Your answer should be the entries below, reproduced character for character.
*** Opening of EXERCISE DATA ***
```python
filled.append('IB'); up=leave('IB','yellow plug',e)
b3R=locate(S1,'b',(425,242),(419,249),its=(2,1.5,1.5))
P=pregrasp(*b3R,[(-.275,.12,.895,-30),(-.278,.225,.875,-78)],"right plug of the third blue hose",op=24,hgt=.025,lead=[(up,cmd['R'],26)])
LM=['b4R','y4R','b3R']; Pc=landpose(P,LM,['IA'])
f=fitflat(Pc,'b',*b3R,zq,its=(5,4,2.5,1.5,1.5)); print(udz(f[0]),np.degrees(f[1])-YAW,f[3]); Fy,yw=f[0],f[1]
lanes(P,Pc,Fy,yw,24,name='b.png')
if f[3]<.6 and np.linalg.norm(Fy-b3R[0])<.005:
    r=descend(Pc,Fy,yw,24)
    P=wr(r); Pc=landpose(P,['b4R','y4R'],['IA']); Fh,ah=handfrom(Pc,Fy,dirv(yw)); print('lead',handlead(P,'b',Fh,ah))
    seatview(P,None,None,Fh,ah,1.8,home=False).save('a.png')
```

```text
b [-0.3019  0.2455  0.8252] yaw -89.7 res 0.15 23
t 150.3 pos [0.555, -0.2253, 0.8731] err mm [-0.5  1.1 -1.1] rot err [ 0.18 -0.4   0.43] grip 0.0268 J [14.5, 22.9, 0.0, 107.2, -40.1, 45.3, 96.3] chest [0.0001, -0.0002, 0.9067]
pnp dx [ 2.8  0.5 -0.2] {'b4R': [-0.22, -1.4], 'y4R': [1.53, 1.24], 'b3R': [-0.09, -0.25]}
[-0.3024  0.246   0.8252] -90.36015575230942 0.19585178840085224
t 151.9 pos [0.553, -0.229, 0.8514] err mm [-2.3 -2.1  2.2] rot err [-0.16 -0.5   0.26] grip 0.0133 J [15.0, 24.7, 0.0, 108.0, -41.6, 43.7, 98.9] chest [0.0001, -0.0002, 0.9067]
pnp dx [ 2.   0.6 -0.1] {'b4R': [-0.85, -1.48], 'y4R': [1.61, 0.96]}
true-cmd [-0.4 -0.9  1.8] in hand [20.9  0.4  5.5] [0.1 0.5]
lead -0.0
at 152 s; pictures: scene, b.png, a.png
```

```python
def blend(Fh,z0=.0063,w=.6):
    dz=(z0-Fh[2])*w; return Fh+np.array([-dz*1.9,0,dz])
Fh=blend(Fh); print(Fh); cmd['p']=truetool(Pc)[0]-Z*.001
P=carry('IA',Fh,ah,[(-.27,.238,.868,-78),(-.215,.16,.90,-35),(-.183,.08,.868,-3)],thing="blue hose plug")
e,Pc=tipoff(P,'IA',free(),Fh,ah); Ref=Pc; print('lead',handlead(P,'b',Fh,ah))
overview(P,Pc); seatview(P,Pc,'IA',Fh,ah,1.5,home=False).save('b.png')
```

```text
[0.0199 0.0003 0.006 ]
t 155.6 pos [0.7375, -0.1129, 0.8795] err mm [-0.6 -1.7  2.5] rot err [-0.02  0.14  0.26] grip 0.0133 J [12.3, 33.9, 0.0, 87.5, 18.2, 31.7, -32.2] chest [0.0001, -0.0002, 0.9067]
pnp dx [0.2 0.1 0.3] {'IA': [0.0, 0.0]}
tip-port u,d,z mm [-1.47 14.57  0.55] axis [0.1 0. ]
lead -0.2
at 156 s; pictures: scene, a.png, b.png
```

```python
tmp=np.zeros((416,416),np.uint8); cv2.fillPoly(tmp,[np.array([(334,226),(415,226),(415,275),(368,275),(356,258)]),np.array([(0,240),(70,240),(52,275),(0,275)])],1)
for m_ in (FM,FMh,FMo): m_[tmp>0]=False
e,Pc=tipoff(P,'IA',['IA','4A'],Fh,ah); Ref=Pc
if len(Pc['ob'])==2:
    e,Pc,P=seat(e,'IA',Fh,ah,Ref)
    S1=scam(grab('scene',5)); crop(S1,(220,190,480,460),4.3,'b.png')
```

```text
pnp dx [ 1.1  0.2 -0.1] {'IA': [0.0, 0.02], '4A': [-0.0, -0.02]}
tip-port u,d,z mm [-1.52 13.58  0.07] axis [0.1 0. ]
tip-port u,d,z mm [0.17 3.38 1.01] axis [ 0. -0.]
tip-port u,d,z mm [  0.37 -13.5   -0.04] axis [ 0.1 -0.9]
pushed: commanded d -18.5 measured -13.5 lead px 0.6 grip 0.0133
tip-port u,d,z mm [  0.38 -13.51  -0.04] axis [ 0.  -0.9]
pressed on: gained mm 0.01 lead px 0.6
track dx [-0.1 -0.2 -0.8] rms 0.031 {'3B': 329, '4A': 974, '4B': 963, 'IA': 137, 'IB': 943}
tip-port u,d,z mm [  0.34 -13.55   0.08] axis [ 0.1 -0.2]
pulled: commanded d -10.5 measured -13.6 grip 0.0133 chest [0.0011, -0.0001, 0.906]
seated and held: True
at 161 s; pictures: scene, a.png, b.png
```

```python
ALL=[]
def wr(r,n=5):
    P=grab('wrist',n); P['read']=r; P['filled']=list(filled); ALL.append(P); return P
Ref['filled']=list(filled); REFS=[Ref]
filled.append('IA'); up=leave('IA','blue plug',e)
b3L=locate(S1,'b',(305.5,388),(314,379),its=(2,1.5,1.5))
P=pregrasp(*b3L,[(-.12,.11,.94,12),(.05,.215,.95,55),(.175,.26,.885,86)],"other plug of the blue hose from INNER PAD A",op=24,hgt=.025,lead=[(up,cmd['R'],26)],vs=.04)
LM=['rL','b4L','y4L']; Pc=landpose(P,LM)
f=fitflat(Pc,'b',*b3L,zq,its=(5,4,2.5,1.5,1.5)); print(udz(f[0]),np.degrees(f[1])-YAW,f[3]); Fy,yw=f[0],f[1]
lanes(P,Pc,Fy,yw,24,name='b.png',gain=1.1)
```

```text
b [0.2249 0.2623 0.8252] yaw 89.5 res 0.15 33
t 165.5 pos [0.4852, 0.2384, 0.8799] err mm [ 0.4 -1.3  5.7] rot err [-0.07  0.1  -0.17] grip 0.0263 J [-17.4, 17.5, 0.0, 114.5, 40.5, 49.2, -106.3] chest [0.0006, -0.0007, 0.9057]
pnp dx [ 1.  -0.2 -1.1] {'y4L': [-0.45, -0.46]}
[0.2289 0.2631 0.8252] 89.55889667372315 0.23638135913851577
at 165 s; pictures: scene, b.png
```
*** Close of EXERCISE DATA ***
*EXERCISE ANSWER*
```python
filled.append('IB'); up=leave('IB','yellow plug',e)
b3R=locate(S1,'b',(425,242),(419,249),its=(2,1.5,1.5))
P=pregrasp(*b3R,[(-.275,.12,.895,-30),(-.278,.225,.875,-78)],"right plug of the third blue hose",op=24,hgt=.025,lead=[(up,cmd['R'],26)])
LM=['b4R','y4R','b3R']; Pc=landpose(P,LM,['IA'])
f=fitflat(Pc,'b',*b3R,zq,its=(5,4,2.5,1.5,1.5)); print(udz(f[0]),np.degrees(f[1])-YAW,f[3]); Fy,yw=f[0],f[1]
lanes(P,Pc,Fy,yw,24,name='b.png')
if f[3]<.6 and np.linalg.norm(Fy-b3R[0])<.005:
    r=descend(Pc,Fy,yw,24)
    P=wr(r); Pc=landpose(P,['b4R','y4R'],['IA']); Fh,ah=handfrom(Pc,Fy,dirv(yw)); print('lead',handlead(P,'b',Fh,ah))
    seatview(P,None,None,Fh,ah,1.8,home=False).save('a.png')
```

```text
b [-0.3019  0.2455  0.8252] yaw -89.7 res 0.15 23
t 150.3 pos [0.555, -0.2253, 0.8731] err mm [-0.5  1.1 -1.1] rot err [ 0.18 -0.4   0.43] grip 0.0268 J [14.5, 22.9, 0.0, 107.2, -40.1, 45.3, 96.3] chest [0.0001, -0.0002, 0.9067]
pnp dx [ 2.8  0.5 -0.2] {'b4R': [-0.22, -1.4], 'y4R': [1.53, 1.24], 'b3R': [-0.09, -0.25]}
[-0.3024  0.246   0.8252] -90.36015575230942 0.19585178840085224
t 151.9 pos [0.553, -0.229, 0.8514] err mm [-2.3 -2.1  2.2] rot err [-0.16 -0.5   0.26] grip 0.0133 J [15.0, 24.7, 0.0, 108.0, -41.6, 43.7, 98.9] chest [0.0001, -0.0002, 0.9067]
pnp dx [ 2.   0.6 -0.1] {'b4R': [-0.85, -1.48], 'y4R': [1.61, 0.96]}
true-cmd [-0.4 -0.9  1.8] in hand [20.9  0.4  5.5] [0.1 0.5]
lead -0.0
at 152 s; pictures: scene, b.png, a.png
```

```python
def blend(Fh,z0=.0063,w=.6):
    dz=(z0-Fh[2])*w; return Fh+np.array([-dz*1.9,0,dz])
Fh=blend(Fh); print(Fh); cmd['p']=truetool(Pc)[0]-Z*.001
P=carry('IA',Fh,ah,[(-.27,.238,.868,-78),(-.215,.16,.90,-35),(-.183,.08,.868,-3)],thing="blue hose plug")
e,Pc=tipoff(P,'IA',free(),Fh,ah); Ref=Pc; print('lead',handlead(P,'b',Fh,ah))
overview(P,Pc); seatview(P,Pc,'IA',Fh,ah,1.5,home=False).save('b.png')
```

```text
[0.0199 0.0003 0.006 ]
t 155.6 pos [0.7375, -0.1129, 0.8795] err mm [-0.6 -1.7  2.5] rot err [-0.02  0.14  0.26] grip 0.0133 J [12.3, 33.9, 0.0, 87.5, 18.2, 31.7, -32.2] chest [0.0001, -0.0002, 0.9067]
pnp dx [0.2 0.1 0.3] {'IA': [0.0, 0.0]}
tip-port u,d,z mm [-1.47 14.57  0.55] axis [0.1 0. ]
lead -0.2
at 156 s; pictures: scene, a.png, b.png
```

```python
tmp=np.zeros((416,416),np.uint8); cv2.fillPoly(tmp,[np.array([(334,226),(415,226),(415,275),(368,275),(356,258)]),np.array([(0,240),(70,240),(52,275),(0,275)])],1)
for m_ in (FM,FMh,FMo): m_[tmp>0]=False
e,Pc=tipoff(P,'IA',['IA','4A'],Fh,ah); Ref=Pc
if len(Pc['ob'])==2:
    e,Pc,P=seat(e,'IA',Fh,ah,Ref)
    S1=scam(grab('scene',5)); crop(S1,(220,190,480,460),4.3,'b.png')
```

```text
pnp dx [ 1.1  0.2 -0.1] {'IA': [0.0, 0.02], '4A': [-0.0, -0.02]}
tip-port u,d,z mm [-1.52 13.58  0.07] axis [0.1 0. ]
tip-port u,d,z mm [0.17 3.38 1.01] axis [ 0. -0.]
tip-port u,d,z mm [  0.37 -13.5   -0.04] axis [ 0.1 -0.9]
pushed: commanded d -18.5 measured -13.5 lead px 0.6 grip 0.0133
tip-port u,d,z mm [  0.38 -13.51  -0.04] axis [ 0.  -0.9]
pressed on: gained mm 0.01 lead px 0.6
track dx [-0.1 -0.2 -0.8] rms 0.031 {'3B': 329, '4A': 974, '4B': 963, 'IA': 137, 'IB': 943}
tip-port u,d,z mm [  0.34 -13.55   0.08] axis [ 0.1 -0.2]
pulled: commanded d -10.5 measured -13.6 grip 0.0133 chest [0.0011, -0.0001, 0.906]
seated and held: True
at 161 s; pictures: scene, a.png, b.png
```

```python
ALL=[]
def wr(r,n=5):
    P=grab('wrist',n); P['read']=r; P['filled']=list(filled); ALL.append(P); return P
Ref['filled']=list(filled); REFS=[Ref]
filled.append('IA'); up=leave('IA','blue plug',e)
b3L=locate(S1,'b',(305.5,388),(314,379),its=(2,1.5,1.5))
P=pregrasp(*b3L,[(-.12,.11,.94,12),(.05,.215,.95,55),(.175,.26,.885,86)],"other plug of the blue hose from INNER PAD A",op=24,hgt=.025,lead=[(up,cmd['R'],26)],vs=.04)
LM=['rL','b4L','y4L']; Pc=landpose(P,LM)
f=fitflat(Pc,'b',*b3L,zq,its=(5,4,2.5,1.5,1.5)); print(udz(f[0]),np.degrees(f[1])-YAW,f[3]); Fy,yw=f[0],f[1]
lanes(P,Pc,Fy,yw,24,name='b.png',gain=1.1)
```

```text
b [0.2249 0.2623 0.8252] yaw 89.5 res 0.15 33
t 165.5 pos [0.4852, 0.2384, 0.8799] err mm [ 0.4 -1.3  5.7] rot err [-0.07  0.1  -0.17] grip 0.0263 J [-17.4, 17.5, 0.0, 114.5, 40.5, 49.2, -106.3] chest [0.0006, -0.0007, 0.9057]
pnp dx [ 1.  -0.2 -1.1] {'y4L': [-0.45, -0.46]}
[0.2289 0.2631 0.8252] 89.55889667372315 0.23638135913851577
at 165 s; pictures: scene, b.png
```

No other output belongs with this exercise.